あずささんは抵抗することもなく、そのまま飴を受け取ってくれた。

(やった! 口移し成功!!)

目的も達成したし、恥ずかしさもあってすぐに唇を離そうとすると

ガシッ
「ん?」

あずささんの両手が、離れようとするボクの頭をしっかりと押さえ込んだ。

「んむぅっ!?」

目を白黒させるボクの口の中に、先ほど送り出した飴があずささんの舌と一緒に帰ってきた。
そのままボクの舌をからめながら、飴を溶かし始めるあずささん。
押さえつけられ、飴が甘いのかあずささんの舌が甘いのか、
乱暴なのか優しいのか訳が分からなくなって、抵抗する気も溶けていく。
ただ、唇も舌も気持ちいいのはよくわかった。

「おいしかったわ、真ちゃん」
「はぁ……はぁ……どういたしまして……」

飴がすっかり溶けきったところで、やっと解放された。
ボクは肩で息をしてるのに余裕そうなところとか、乱れた前髪をそっと直してくれる気遣いとか、ちょっとずるい。
あれほど好き放題に、蹂躙と言っていいほど暴れ回ってたのに。
でも、あずささんに蹂躙されてる。
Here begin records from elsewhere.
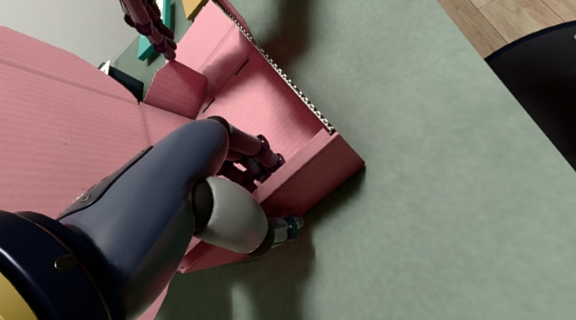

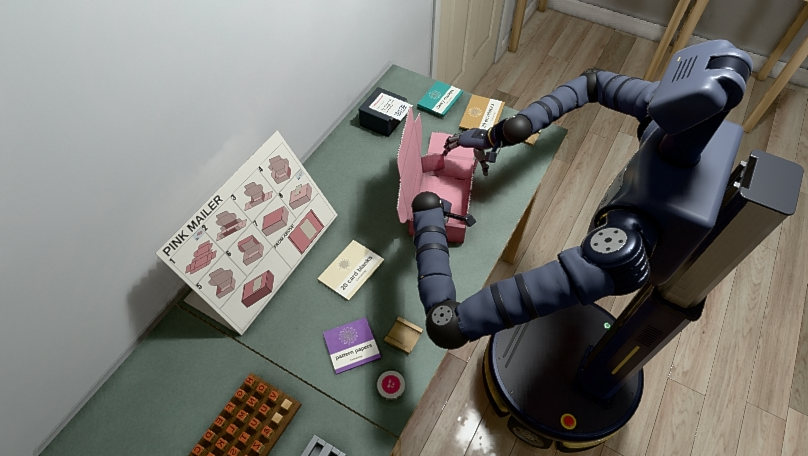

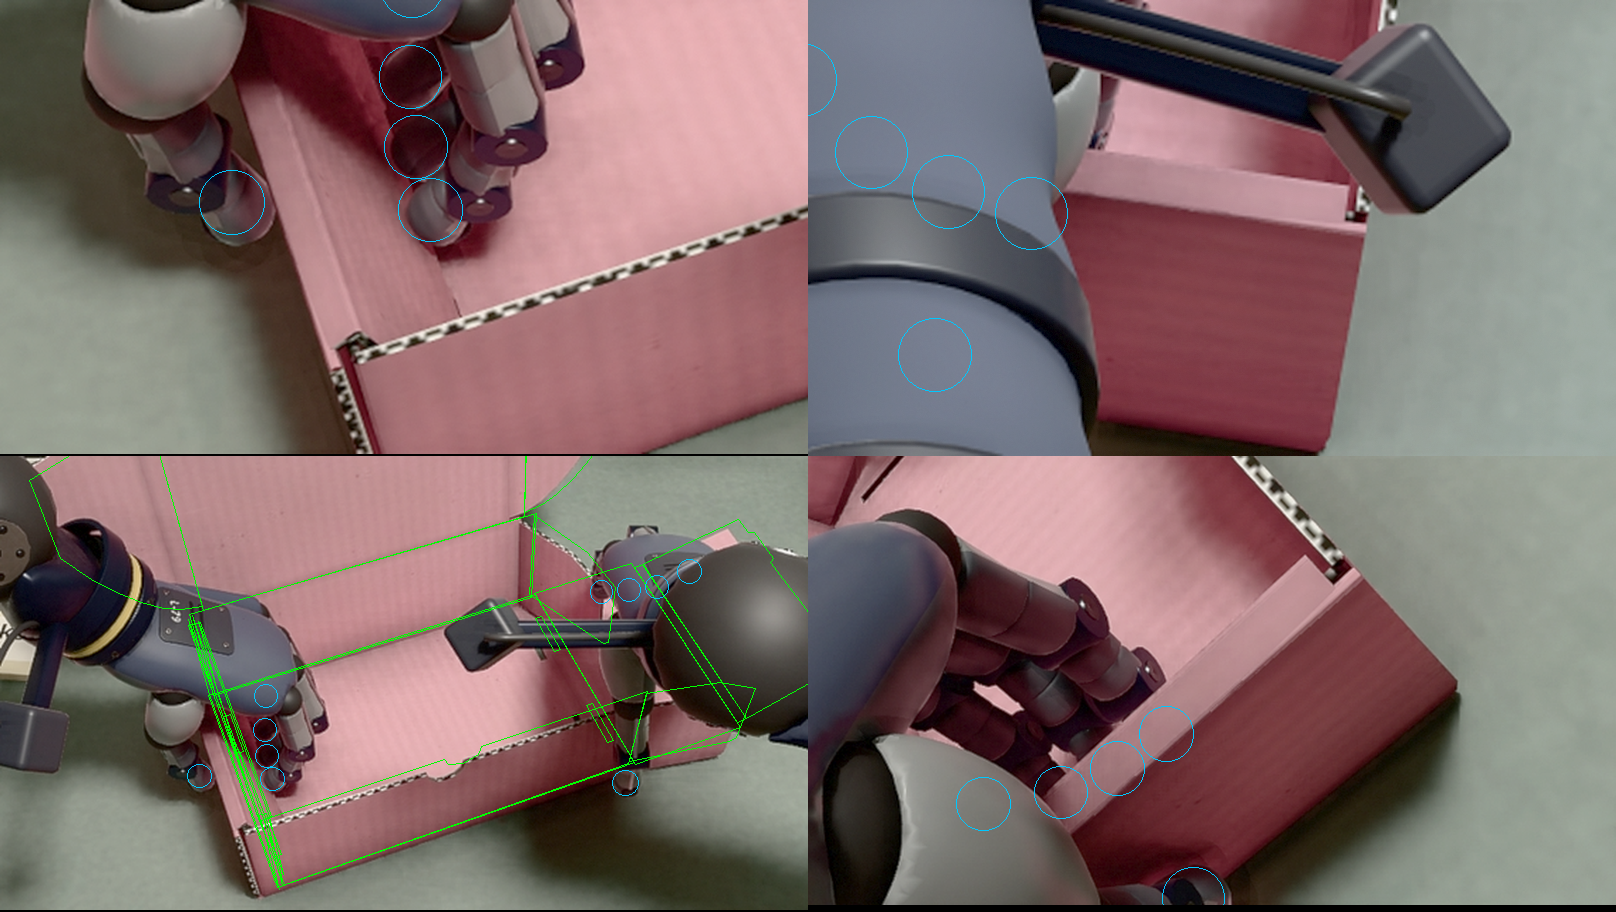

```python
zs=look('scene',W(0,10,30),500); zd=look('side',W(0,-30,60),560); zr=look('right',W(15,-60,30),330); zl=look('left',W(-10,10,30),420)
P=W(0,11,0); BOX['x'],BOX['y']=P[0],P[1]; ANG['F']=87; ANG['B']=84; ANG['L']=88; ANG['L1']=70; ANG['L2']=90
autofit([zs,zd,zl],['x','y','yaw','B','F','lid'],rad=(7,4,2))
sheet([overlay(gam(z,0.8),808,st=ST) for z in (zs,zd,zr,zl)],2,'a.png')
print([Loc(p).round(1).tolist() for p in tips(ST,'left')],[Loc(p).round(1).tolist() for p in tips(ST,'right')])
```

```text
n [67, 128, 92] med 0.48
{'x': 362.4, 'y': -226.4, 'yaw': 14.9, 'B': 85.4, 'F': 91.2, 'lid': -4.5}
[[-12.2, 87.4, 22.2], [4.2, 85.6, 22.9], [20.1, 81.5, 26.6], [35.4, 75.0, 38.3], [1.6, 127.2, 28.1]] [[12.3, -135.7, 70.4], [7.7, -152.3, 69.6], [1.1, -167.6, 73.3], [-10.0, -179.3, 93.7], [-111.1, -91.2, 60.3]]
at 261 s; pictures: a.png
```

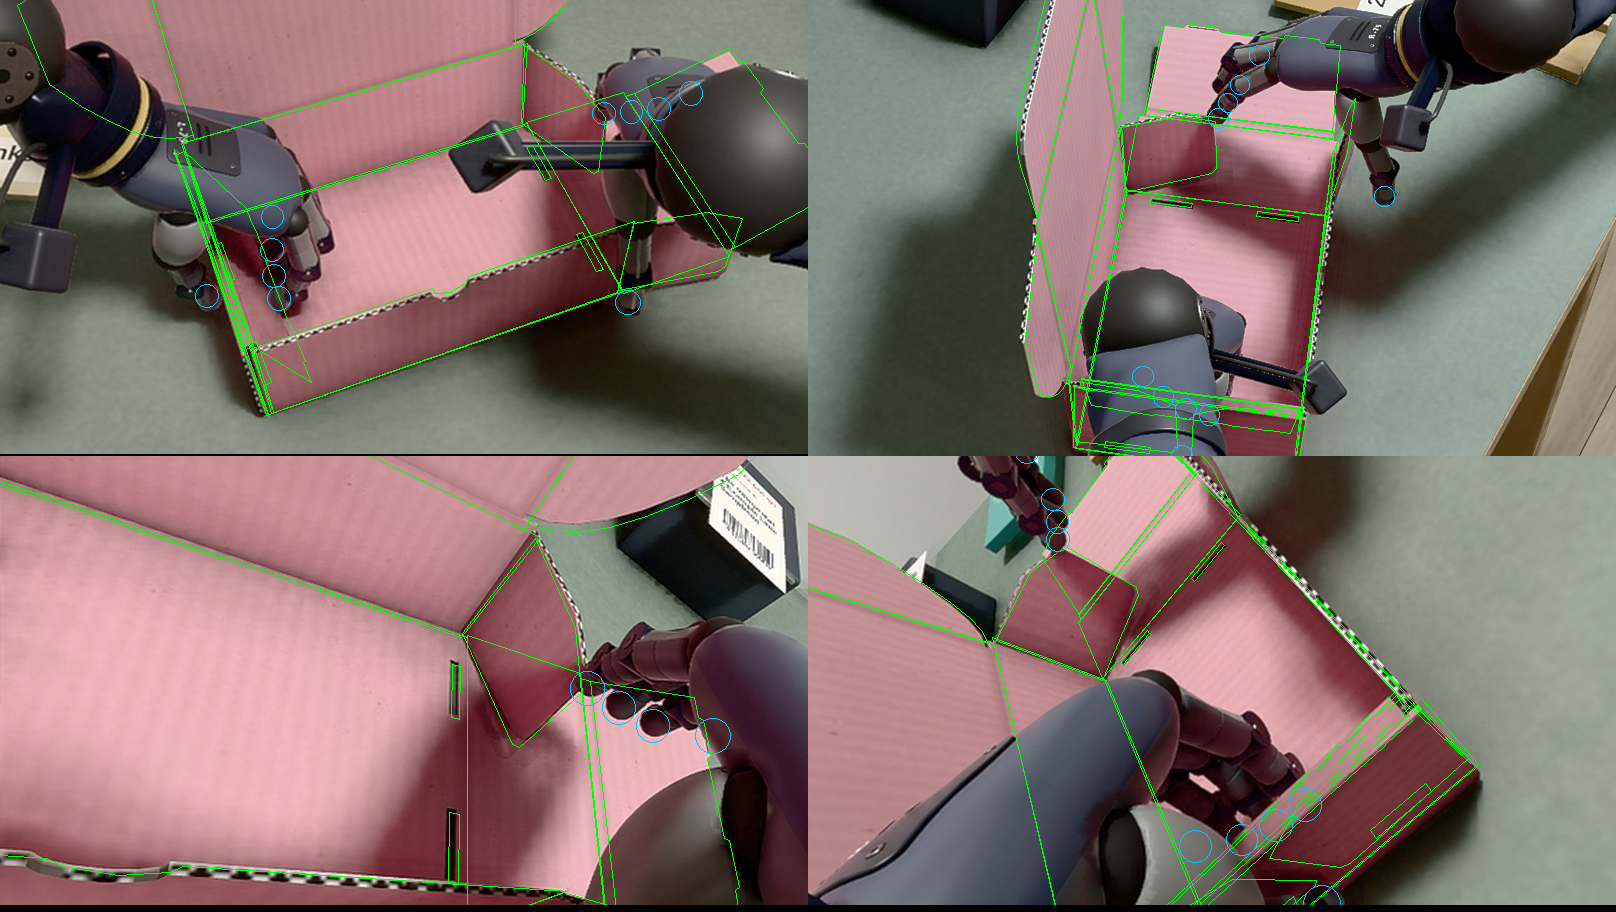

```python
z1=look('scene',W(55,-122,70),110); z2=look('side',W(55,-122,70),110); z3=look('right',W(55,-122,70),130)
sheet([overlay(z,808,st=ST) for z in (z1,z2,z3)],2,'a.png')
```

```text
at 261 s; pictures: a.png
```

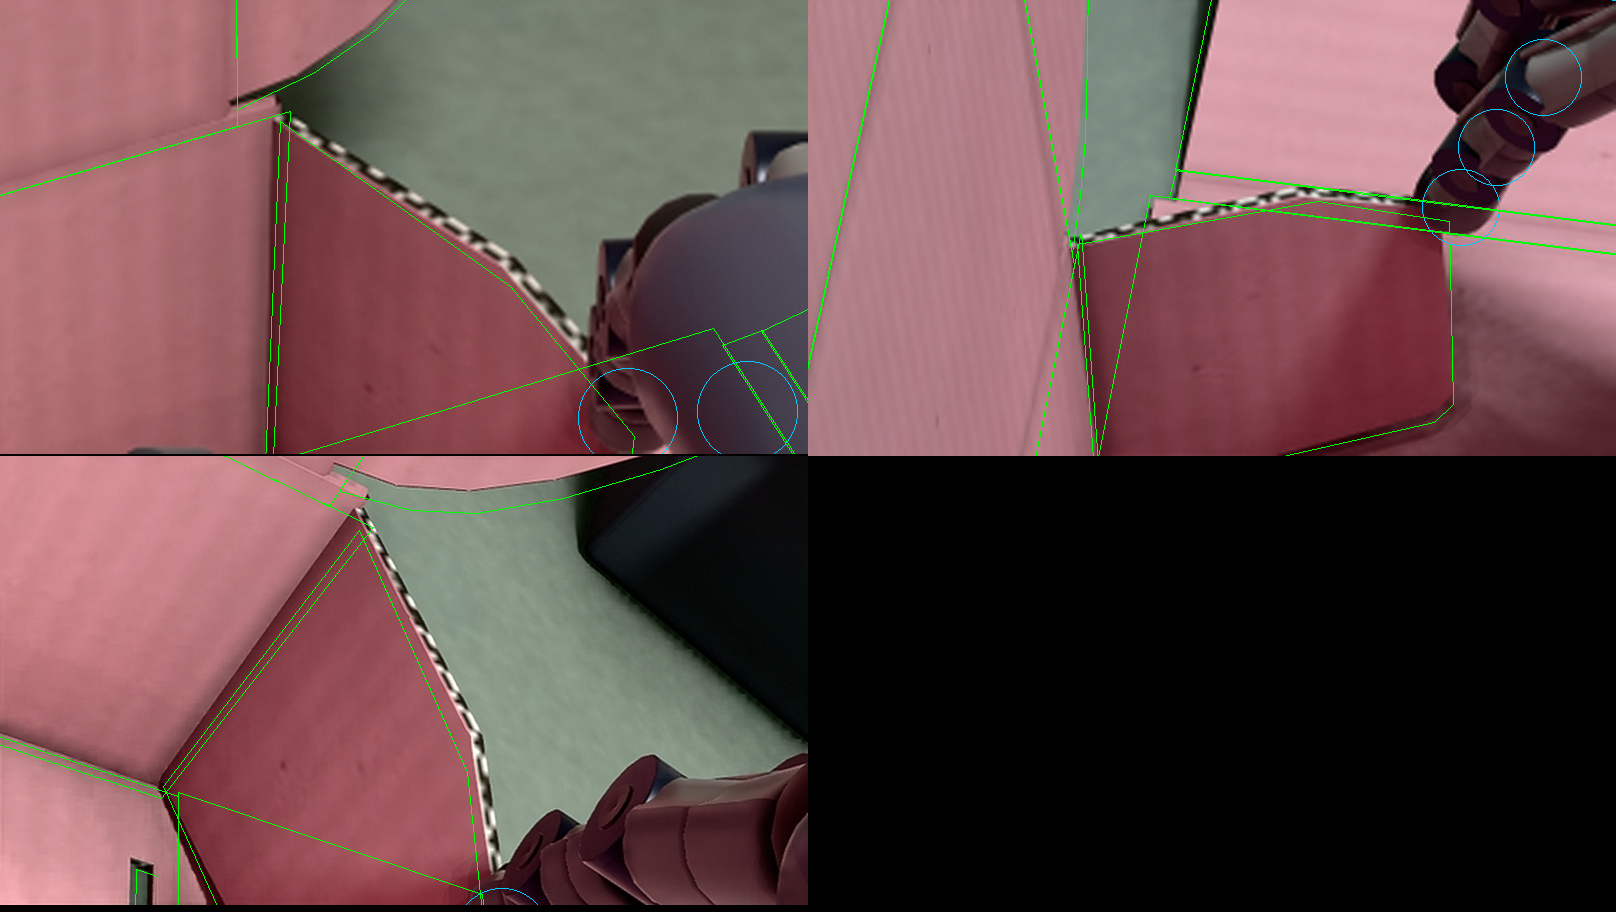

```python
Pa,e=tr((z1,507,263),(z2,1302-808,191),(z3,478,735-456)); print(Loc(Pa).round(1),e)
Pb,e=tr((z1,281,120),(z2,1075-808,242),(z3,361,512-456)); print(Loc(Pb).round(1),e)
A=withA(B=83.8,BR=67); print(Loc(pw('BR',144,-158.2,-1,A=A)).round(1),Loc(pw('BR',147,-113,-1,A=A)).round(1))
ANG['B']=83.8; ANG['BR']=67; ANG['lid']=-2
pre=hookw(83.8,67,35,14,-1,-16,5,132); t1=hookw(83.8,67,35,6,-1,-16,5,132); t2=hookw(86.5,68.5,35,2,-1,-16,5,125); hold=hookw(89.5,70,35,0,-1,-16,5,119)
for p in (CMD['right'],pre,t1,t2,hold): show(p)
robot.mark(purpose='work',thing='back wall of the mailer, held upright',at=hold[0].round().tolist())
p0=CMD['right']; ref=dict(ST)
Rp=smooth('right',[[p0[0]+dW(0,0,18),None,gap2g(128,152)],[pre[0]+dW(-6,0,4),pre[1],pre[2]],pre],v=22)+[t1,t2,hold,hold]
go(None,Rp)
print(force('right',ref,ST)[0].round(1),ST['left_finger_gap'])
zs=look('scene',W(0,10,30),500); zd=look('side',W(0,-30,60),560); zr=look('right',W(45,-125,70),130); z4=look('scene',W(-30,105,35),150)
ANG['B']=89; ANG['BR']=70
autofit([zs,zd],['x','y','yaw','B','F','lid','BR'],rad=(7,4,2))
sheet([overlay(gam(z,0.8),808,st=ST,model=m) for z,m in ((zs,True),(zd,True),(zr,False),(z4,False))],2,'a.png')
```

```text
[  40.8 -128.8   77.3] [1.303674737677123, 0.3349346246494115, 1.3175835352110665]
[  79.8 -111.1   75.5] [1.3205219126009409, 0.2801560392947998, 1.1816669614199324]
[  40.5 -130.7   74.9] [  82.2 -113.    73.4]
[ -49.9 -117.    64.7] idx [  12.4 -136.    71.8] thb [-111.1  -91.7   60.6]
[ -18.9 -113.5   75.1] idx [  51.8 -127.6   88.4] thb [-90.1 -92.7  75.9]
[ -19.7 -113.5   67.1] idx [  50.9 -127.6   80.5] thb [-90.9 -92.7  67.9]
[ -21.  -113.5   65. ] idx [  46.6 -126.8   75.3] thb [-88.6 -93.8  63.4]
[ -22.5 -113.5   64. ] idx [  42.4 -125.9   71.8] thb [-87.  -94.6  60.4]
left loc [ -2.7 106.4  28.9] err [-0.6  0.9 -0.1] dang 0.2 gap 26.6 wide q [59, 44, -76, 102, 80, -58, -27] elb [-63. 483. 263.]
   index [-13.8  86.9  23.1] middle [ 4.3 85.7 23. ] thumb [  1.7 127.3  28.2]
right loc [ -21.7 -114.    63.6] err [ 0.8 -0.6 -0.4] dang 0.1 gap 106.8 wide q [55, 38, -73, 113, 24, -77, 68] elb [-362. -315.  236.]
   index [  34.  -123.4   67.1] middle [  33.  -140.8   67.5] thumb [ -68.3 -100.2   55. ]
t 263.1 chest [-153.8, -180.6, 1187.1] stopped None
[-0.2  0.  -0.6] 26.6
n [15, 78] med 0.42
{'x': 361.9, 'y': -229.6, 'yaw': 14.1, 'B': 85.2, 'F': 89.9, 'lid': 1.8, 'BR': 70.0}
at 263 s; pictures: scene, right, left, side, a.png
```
そう思うとちょっとゾクゾクするかもしれない。

「それでね、真ちゃん」
「なんですか?」

やっと息が整ってきた。
そういえばいつの間にかソファーに押し倒されている……なんて考えてたら、あずささんが小さな包みを取り出した。

「私も持ってきたのよ」

可愛らしいラッピングの中に、いくつかの飴が見える。

「受け取ってくれるかしら?」
「……はい、よろこんで」

そういって、あずささんの背中に手を回した。